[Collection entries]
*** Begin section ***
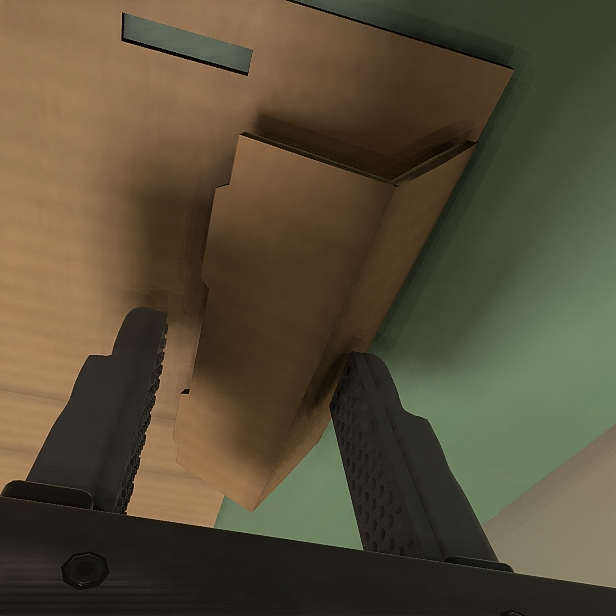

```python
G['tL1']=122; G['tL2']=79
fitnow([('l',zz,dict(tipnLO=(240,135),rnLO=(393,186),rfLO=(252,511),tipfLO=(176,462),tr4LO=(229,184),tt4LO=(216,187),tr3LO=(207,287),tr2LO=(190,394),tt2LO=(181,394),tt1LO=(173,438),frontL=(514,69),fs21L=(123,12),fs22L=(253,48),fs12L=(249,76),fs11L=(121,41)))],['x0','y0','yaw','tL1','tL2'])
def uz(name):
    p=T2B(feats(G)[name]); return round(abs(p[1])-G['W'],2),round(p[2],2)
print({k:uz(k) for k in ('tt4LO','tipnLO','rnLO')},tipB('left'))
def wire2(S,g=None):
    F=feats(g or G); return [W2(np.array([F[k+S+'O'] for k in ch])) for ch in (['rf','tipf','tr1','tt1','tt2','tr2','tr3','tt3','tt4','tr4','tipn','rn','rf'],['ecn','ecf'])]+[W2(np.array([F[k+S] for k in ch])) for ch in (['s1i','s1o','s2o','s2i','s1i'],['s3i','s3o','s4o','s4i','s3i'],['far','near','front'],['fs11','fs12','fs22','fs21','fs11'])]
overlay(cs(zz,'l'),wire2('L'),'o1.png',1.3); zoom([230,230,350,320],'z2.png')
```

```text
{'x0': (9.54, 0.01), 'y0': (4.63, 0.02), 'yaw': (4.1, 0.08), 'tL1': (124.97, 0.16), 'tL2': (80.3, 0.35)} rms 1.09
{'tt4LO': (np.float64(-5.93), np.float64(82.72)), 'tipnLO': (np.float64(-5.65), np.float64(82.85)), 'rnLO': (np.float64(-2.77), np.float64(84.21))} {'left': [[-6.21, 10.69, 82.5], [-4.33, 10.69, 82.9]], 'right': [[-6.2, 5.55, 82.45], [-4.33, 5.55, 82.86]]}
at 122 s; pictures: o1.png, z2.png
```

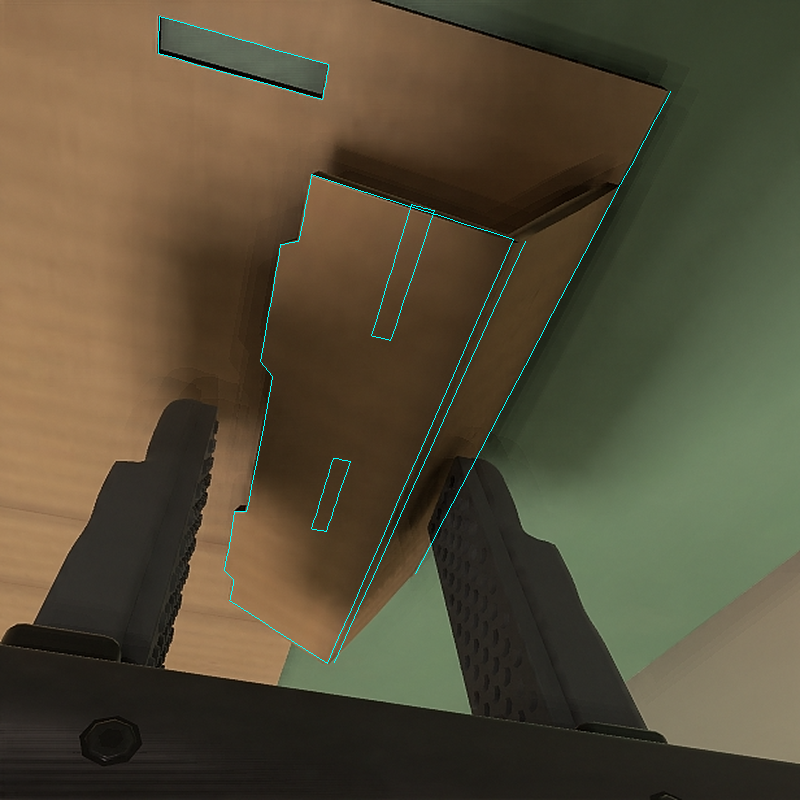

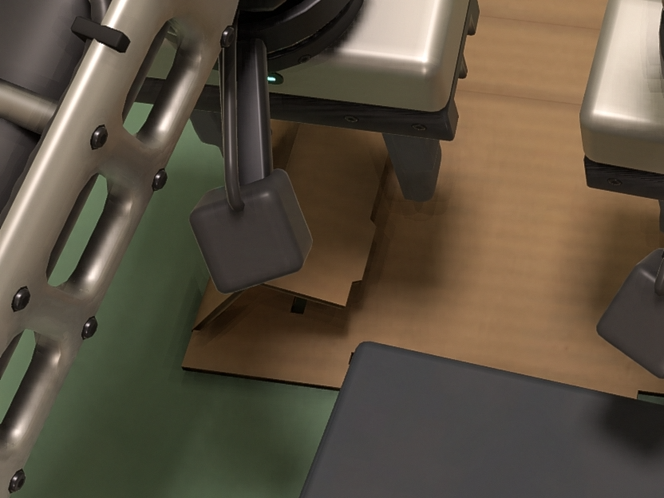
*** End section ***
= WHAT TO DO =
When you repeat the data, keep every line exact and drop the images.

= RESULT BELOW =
```python
G['tL1']=122; G['tL2']=79
fitnow([('l',zz,dict(tipnLO=(240,135),rnLO=(393,186),rfLO=(252,511),tipfLO=(176,462),tr4LO=(229,184),tt4LO=(216,187),tr3LO=(207,287),tr2LO=(190,394),tt2LO=(181,394),tt1LO=(173,438),frontL=(514,69),fs21L=(123,12),fs22L=(253,48),fs12L=(249,76),fs11L=(121,41)))],['x0','y0','yaw','tL1','tL2'])
def uz(name):
    p=T2B(feats(G)[name]); return round(abs(p[1])-G['W'],2),round(p[2],2)
print({k:uz(k) for k in ('tt4LO','tipnLO','rnLO')},tipB('left'))
def wire2(S,g=None):
    F=feats(g or G); return [W2(np.array([F[k+S+'O'] for k in ch])) for ch in (['rf','tipf','tr1','tt1','tt2','tr2','tr3','tt3','tt4','tr4','tipn','rn','rf'],['ecn','ecf'])]+[W2(np.array([F[k+S] for k in ch])) for ch in (['s1i','s1o','s2o','s2i','s1i'],['s3i','s3o','s4o','s4i','s3i'],['far','near','front'],['fs11','fs12','fs22','fs21','fs11'])]
overlay(cs(zz,'l'),wire2('L'),'o1.png',1.3); zoom([230,230,350,320],'z2.png')
```

```text
{'x0': (9.54, 0.01), 'y0': (4.63, 0.02), 'yaw': (4.1, 0.08), 'tL1': (124.97, 0.16), 'tL2': (80.3, 0.35)} rms 1.09
{'tt4LO': (np.float64(-5.93), np.float64(82.72)), 'tipnLO': (np.float64(-5.65), np.float64(82.85)), 'rnLO': (np.float64(-2.77), np.float64(84.21))} {'left': [[-6.21, 10.69, 82.5], [-4.33, 10.69, 82.9]], 'right': [[-6.2, 5.55, 82.45], [-4.33, 5.55, 82.86]]}
at 122 s; pictures: o1.png, z2.png
```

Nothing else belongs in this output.